Hier sind die Spieler aber oft erstaunlich "folgsam" und versuchen sich zwar dran, sich an anderen Nullpunkten auszurichten, aber irgendwann wird es zäh geht es in die Inaktivität, weil es zu viel in Grübelei ausartet oder ihnen es keine Freude macht, immer nur Meinungen (einer vergangenen/fiktiven Welt) zu behandeln statt ihre Meinung einzubringen. Wobei es natürlich auch die (vielen) Leute gibt, die dann eher in Richtung Empörung gehen, weil sie nicht so rollenspielig denken oder es auch einfach nicht "abkaufen", daß das noch Rollenspiel sei.
Eine andere potentielle "Unsitte" ist es zuweilen, sich über die gespielte weltanschaulich antagonistische Rolle übermäßig lustig zu machen, indem man eine Karikatur daraus macht, aber die Grenzen sind da bekanntlich fließend, wandelnde Stereotypen Karikaturen gibt es ja auch RL. Könnte natürlich auch sein, daß mancher alle Leute, die das Gegenteil von ihnen selbst denken, für ausgemachte Idioten hält.
Schließlich gibt es einen Aspekt, den ich mir noch nie so recht erklären konnte: Simuliere ich eine Diktatur, was ja fast immer Rollenspiel ist, gibt es einen starken Drang ins Kabinett und andere Staatsämter, aber kaum einen in die Opposition auf der Straße. Das könnte man jetzt in Richtung Lanrezacs Kaisersache deuten. Aber das glaube ich nicht so recht. Vielleicht ist es die fehlende Detailkenntnis (*), oder das unwohle Gefühl, sich vorzustellen, wie man sich vielleicht selbst als Unterworfener in so einem Regime verhalten würde. Denn als nordkoreanischer Normalbürger wird man sich vielleicht eher denken können als in Kims Kabinett zu sitzen.

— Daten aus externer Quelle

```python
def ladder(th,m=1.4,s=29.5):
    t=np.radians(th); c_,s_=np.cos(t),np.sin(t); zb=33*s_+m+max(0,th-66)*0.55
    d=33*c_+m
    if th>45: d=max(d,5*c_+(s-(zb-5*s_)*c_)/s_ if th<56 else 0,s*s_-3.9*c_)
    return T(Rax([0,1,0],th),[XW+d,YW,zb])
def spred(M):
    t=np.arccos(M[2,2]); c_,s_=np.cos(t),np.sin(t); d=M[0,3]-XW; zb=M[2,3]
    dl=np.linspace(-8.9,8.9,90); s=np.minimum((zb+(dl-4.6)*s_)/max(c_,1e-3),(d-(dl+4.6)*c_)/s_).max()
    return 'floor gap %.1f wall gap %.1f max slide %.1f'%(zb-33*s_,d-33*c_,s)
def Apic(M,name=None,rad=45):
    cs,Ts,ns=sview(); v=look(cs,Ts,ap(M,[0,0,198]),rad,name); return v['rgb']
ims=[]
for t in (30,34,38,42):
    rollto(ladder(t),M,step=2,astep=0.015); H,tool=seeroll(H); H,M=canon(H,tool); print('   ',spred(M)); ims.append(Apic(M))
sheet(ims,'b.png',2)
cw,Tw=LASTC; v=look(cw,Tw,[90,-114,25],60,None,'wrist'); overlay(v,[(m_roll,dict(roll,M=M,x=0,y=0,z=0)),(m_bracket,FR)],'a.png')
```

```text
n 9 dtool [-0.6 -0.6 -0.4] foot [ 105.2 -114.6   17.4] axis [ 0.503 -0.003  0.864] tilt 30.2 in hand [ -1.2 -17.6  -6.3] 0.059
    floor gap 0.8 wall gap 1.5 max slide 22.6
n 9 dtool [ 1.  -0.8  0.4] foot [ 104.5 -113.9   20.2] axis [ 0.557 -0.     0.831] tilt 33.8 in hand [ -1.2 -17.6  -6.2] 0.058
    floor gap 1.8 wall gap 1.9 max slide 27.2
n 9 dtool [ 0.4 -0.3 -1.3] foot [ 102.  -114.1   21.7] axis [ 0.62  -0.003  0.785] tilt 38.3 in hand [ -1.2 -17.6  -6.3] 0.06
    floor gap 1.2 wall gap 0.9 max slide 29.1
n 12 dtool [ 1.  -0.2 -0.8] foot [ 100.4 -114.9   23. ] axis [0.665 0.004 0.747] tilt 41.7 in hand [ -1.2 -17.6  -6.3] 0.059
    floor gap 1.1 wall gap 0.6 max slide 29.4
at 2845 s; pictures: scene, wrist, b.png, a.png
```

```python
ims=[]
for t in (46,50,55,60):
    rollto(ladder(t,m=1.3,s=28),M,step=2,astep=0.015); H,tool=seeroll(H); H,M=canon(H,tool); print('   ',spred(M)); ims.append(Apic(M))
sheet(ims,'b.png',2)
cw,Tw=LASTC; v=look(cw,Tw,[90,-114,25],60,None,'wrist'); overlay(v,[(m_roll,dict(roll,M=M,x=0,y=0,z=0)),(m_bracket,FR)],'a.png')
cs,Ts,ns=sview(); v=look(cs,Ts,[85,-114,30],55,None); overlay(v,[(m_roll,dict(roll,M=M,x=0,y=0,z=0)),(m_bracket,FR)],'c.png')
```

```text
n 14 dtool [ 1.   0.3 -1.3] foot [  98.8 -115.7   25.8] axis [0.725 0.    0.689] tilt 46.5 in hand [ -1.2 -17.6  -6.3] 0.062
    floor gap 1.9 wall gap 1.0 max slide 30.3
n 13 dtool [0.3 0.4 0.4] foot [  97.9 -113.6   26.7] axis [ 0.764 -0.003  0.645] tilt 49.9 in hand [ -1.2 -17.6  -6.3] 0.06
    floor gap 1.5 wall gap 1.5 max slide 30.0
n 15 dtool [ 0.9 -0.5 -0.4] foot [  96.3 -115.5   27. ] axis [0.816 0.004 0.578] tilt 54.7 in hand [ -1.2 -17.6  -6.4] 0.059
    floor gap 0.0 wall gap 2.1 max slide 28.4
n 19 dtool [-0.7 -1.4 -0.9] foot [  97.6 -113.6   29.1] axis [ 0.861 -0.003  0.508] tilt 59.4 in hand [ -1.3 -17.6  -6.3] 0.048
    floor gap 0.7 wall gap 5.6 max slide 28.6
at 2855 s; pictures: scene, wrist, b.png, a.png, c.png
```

(*) "Jawohl mein Führer" zu rufen und mirt markigen Worten beizupflichten ist halt doch eine einfachere Geschichte als die kleinen Freiräume asuzuloten, die man hat sich über das Regime lustig zu machen, oder Apparatschiks mit den eigenen "Glaubenssätzen" auszumanövrieren, oder sich auch nur als Unterworfener des Autoritären und Totalen zu denken, der gehorchen muß.
Generell sind die MNs ja irgendwie Ort der lauten Töne und der handfesten Gegensätze. Man sieht es doch selbst hier wo noch manchem Verfechter des Rollenspiels das Debattieren als das Diskutieren näher ist. Auch die Rollenspielanhänger in den MNs haben meist recht dezidierte politische und sonstige Ansichten. Daß aber nicht auch - im Grunde überall - Platz für anderes wäre, wie Lanzrezac meint, scheint mir verfehlt. Es ist ja nicht so, daß die klassischen MNler Rollenspieler ausgrenzen oder nicht akzeptieren würden, sie haben allerdings eben oft andere Motivationen und werden dem Rollenspieler nicht immer mit den gleichen Finessen entgegentreten.
Ich persönlich sehe mich übrigens weder als das eine noch das andere, denn ich schreibe durchaus Posts mit seitenweise Begleittext, mir sind aber auch Kurzposts nicht immer fremd, versuche aber durchaus "Qualitätsposts" auch dementsprechend zu beantworten. Aber im Eifer des Gefechts, oder anderen mißlichen Umständen, da kommt es vor. Mit manchen Themen kann man wohl auch einfach nichts anfangen, oder zumindest noch nicht oder nicht mehr.